I should find an excuse to use more algorithms in my apps :>

Just take std.algorithm and go down the list thinking of what algorithms
can be parallelized. I wouldn't be surprised if two thirds are.

What we need is a simple design to set up the minimum problem size and
other parameters for each algorithm, and then just implement them one by
one. Example:

import std.parallel_algorithm;

void main()
{
double[] data;
...
// Use parallel count for more than 10K objects
algorithmConfig!(count).minProblemSize = 10_000;
// Count all negative numbers
auto negatives = count!"a < 0"(data);
...
}

Automatically using a parallel algorithm if it's likely to improve speed?
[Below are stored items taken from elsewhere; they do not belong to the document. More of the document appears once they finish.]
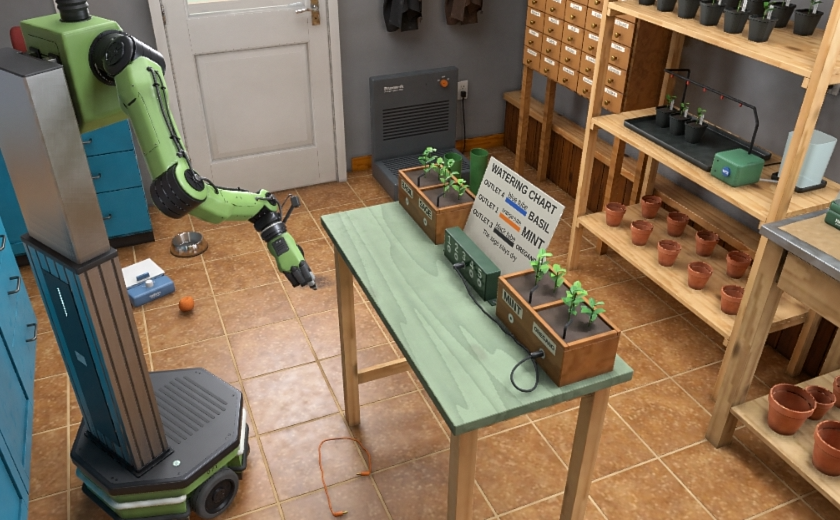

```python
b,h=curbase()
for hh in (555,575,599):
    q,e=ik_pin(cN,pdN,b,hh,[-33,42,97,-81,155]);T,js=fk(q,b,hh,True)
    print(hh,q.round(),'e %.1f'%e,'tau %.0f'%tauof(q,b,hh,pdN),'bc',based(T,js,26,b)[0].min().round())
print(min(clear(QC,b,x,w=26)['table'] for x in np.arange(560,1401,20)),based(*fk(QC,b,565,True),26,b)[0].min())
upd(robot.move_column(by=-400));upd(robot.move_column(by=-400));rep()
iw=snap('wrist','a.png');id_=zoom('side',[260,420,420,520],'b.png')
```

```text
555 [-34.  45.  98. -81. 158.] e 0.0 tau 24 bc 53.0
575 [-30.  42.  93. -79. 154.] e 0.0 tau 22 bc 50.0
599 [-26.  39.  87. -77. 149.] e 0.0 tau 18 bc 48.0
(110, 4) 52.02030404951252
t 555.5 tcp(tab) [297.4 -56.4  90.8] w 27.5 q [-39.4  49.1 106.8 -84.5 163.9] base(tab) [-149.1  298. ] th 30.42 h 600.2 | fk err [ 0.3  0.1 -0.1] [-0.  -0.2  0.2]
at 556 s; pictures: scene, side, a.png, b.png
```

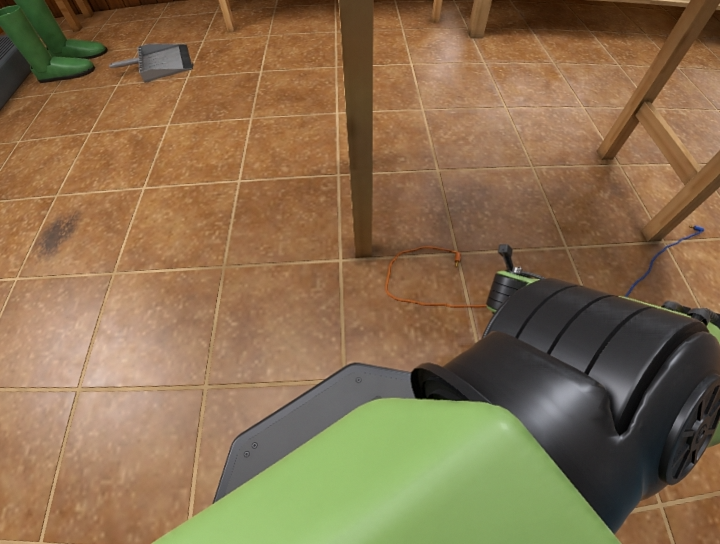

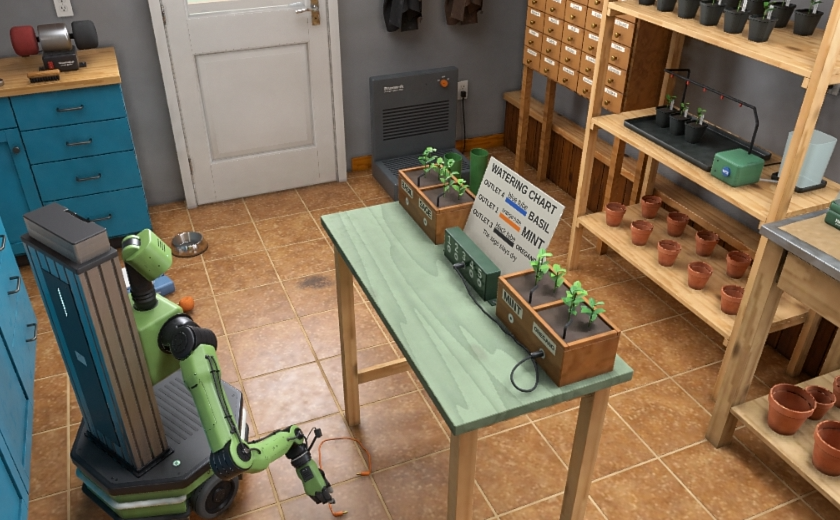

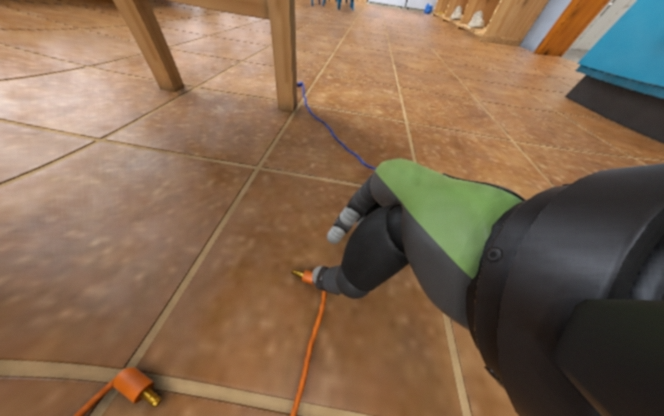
Awesome. I assume that std.parallelism sets up a thread pool upon program start so that you don't have the overhead of spawning threads when you use a parallel algorithm for the first time?

A user-level program could import std.parallel_algorithm and
std.algorithm, and choose which version to use by simply qualifying
function calls with the same signature. (That's also why we should think
of a shorter name instead of parallel_algorithm... and with this
parenthesis I instantly commanded the attention of the entire community.)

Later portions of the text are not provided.